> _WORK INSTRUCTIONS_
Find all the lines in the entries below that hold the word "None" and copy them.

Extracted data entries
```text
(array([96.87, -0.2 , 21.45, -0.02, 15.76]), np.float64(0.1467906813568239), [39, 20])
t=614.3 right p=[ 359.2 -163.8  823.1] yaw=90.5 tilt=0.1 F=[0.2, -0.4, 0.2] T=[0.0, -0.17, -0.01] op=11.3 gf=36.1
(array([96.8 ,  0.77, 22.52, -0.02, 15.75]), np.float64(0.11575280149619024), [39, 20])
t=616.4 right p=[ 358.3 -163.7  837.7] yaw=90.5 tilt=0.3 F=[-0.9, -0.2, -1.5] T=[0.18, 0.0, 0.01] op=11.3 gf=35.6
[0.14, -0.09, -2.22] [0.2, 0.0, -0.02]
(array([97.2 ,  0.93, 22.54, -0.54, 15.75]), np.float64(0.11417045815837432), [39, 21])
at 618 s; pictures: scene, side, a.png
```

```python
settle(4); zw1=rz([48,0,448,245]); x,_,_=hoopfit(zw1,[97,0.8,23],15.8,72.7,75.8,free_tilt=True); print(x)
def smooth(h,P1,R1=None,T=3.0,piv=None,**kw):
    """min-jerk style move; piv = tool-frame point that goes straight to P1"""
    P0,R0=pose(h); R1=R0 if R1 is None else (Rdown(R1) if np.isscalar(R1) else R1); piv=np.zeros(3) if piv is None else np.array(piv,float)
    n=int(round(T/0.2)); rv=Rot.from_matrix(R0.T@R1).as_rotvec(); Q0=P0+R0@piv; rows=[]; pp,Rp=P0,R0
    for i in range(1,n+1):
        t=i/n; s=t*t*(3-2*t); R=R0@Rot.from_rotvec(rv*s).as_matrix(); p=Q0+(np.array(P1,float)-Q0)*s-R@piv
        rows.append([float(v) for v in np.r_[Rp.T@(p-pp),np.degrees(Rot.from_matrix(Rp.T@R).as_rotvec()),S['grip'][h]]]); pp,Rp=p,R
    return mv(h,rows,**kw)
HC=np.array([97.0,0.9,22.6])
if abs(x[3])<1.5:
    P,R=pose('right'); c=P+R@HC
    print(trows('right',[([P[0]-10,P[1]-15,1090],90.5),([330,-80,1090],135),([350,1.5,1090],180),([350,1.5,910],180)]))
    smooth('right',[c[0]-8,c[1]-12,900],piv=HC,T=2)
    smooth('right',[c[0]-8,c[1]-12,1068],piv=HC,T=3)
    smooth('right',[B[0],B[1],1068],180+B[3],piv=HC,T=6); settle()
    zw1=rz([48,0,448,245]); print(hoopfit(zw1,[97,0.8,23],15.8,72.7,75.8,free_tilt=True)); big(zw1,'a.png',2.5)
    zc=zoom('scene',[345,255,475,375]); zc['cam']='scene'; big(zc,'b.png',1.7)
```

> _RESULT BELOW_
def smooth(h,P1,R1=None,T=3.0,piv=None,**kw):
    P0,R0=pose(h); R1=R0 if R1 is None else (Rdown(R1) if np.isscalar(R1) else R1); piv=np.zeros(3) if piv is None else np.array(piv,float)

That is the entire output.